It is further proposed that the tubular enclosure concerns a cylindrical symmetric enclosure. The enclosure, which is arranged in a cylindrical symmetric way in its outer circumference, is especially advantageous for applications under high ambient pressure, because in the case of an asymmetric configuration the outer loads would lead to deformations and finally destruction of the enclosure. The asymmetric loading case on the optical fibre can also be achieved by a coaxial arrangement within a tubular enclosure if the tubular enclosure has an elliptical cross-section. In this case, an optical fibre could be provided which rests with an elliptical cross-section on the inside surface of a tubular enclosure, so that it is loaded asymmetrically despite an isotropic pressure load on the tubular enclosure.

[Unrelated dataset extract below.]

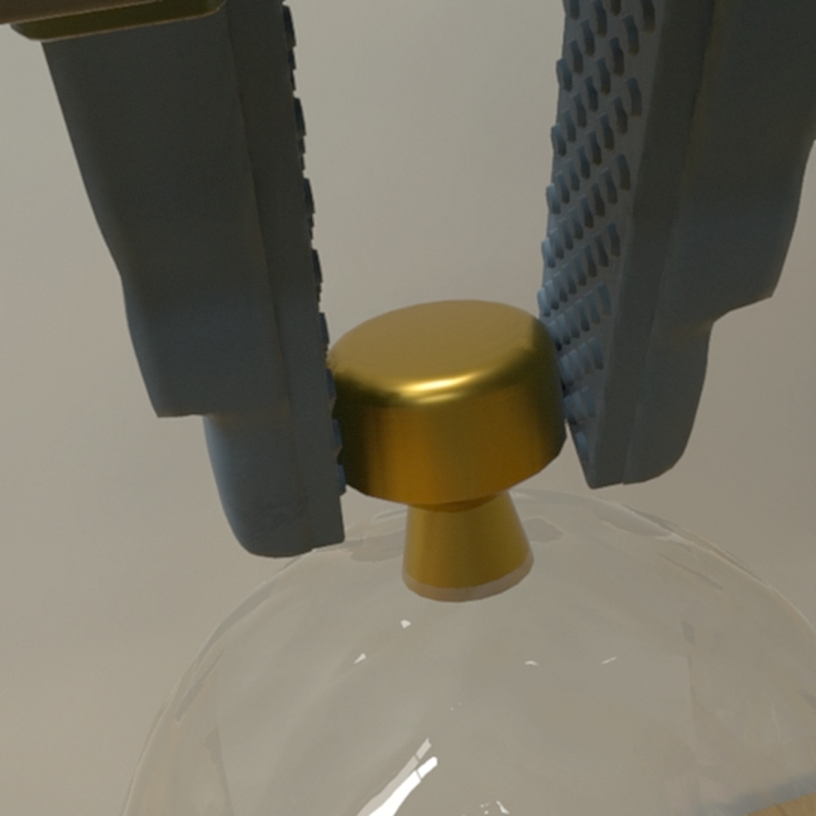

The invention will be explained below in closer detail by reference to embodiments shown in the enclosed drawings, wherein:

FIG. 1 shows a schematic view of a measuring arrangement for performing the method in accordance with the invention and for using the apparatus in accordance with the invention;

FIG. 2 shows a schematic view of a first embodiment of an apparatus in accordance with the invention for the locally resolved pressure measurement, in which an optical fibre and two supporting fibres arranged as optical fibres are arranged within a tubular enclosure in contact with the inside surface of said enclosure;

FIG. 3a shows a schematic view of the pressure conditions on an optical fibre in an arrangement according to FIG. 2;

FIG. 3b shows a schematic view of the pressure conditions on an optical fibre in an arrangement according to FIG. 2, but with an optical fibre core which is wound in a helical manner around the longitudinal axis;

FIG. 4 shows a schematic view of a further embodiment of an apparatus for the locally resolved pressure measurement, in which two optical fibres are integrally formed on each other and are arranged within a tubular enclosure;

FIG. 5 shows a schematic view of a further embodiment of an apparatus for the locally resolved pressure measurement, in which three optical fibres are integrally formed on each other and are arranged within a tubular enclosure;

FIG. 6 shows a schematic view of a further embodiment of an apparatus for the locally resolved pressure measurement, in which four optical fibres are integrally formed on each other and are arranged within a tubular enclosure, and

FIG. 7 shows a schematic view of a further embodiment of an apparatus in accordance with the invention for the locally resolved pressure measurement, in which an optical fibre and three supporting fibres arranged as optical fibres are arranged within a tubular enclosure in contact with its inside surface.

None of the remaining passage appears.